The majority of e2’s funding comes from the Chancellor’s Match, which promises a certain amount of funding to campus programs based on the student fees they collect. In 2005, $1.00 in student fees collected by e2 was matched by $2.00 in university funding. According to Mayo, Chancellor’s Match funding was gradually reduced, and e2 now receives $1.25 in university funding for every $1.00 in student fees. e2 must renew its Chancellor’s Match funding every two years.
Tired of the recurring battle for funding, they set out to be added to the campus budget at the beginning of the 2018 academic year.
e2 members sat through over 15 board meetings — each lasting over four hours — throughout the year, staged a peaceful study-in outside Kerr Hall and garnered support from organizations around campus.
While some faculty and staff supported the movement, many e2 members felt unsupported by administration.

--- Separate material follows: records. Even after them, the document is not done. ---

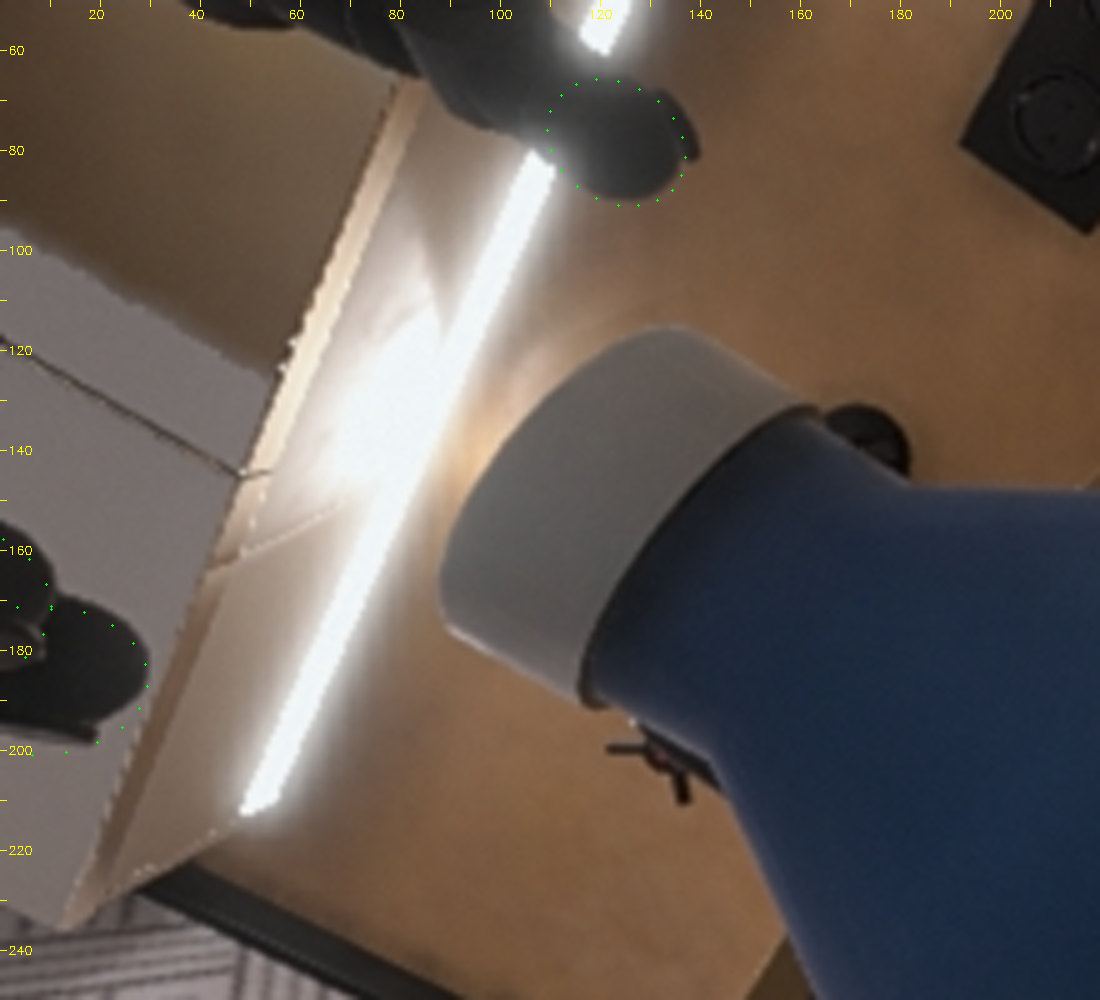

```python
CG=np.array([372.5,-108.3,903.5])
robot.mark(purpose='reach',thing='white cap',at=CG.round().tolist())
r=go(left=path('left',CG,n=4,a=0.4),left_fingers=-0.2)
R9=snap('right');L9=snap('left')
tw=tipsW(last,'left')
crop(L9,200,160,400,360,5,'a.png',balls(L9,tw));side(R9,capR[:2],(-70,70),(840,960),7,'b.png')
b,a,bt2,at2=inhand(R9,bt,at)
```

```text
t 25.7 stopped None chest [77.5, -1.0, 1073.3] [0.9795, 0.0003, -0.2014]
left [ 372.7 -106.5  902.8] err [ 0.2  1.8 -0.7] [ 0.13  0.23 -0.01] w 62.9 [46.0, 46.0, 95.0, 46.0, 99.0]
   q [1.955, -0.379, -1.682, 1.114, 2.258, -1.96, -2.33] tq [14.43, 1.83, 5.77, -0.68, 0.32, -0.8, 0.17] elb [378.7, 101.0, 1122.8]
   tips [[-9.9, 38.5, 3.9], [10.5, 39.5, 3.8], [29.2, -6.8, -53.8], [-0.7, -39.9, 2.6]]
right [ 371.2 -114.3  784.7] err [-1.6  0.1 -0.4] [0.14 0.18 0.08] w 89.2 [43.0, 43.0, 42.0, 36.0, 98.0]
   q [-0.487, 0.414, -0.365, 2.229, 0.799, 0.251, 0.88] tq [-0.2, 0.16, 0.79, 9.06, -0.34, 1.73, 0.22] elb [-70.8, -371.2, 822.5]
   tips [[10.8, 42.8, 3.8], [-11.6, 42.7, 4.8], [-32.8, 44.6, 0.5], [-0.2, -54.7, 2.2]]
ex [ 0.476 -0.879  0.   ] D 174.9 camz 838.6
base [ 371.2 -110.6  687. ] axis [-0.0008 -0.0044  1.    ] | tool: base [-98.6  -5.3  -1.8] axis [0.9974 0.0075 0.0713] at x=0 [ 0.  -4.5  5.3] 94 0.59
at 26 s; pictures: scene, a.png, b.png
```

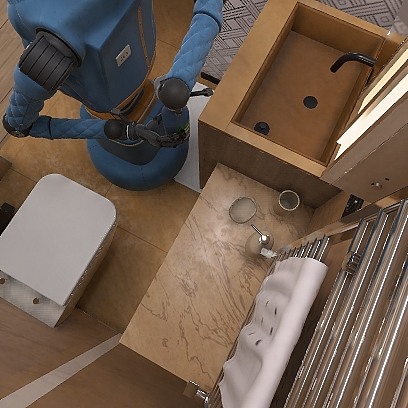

“I feel like some admin and staff did [support the funding request]. We received public support in the form of an endorsement from the Council of Provosts, Academic Council, Latin American and Latino studies, community studies and a few more,” said e2 Outreach Collective Board of Directors member Gabriela Hernandez. “However, […] as far as this administration as a whole, it saddens me to say that they have been hesitant.”
Blumenthal plans to convey to Chancellor-designate Cynthia Larive the value the long-standing relationship the Chancellor’s Office has with Engaging Education and its commitment to diversity and inclusion, said UCSC director of news and media relations Scott Hernandez-Jason.
As an ongoing line item in the budget, e2’s funding will be subject to review at the time of budgetary challenges.
“[Permanent funding] will help students continue to do the work that gives all students — especially those that need it the most — their best chance at higher education,” Hernandez said. “It will help the students to support their fellow students in a way that the admin has never been as successful in doing.”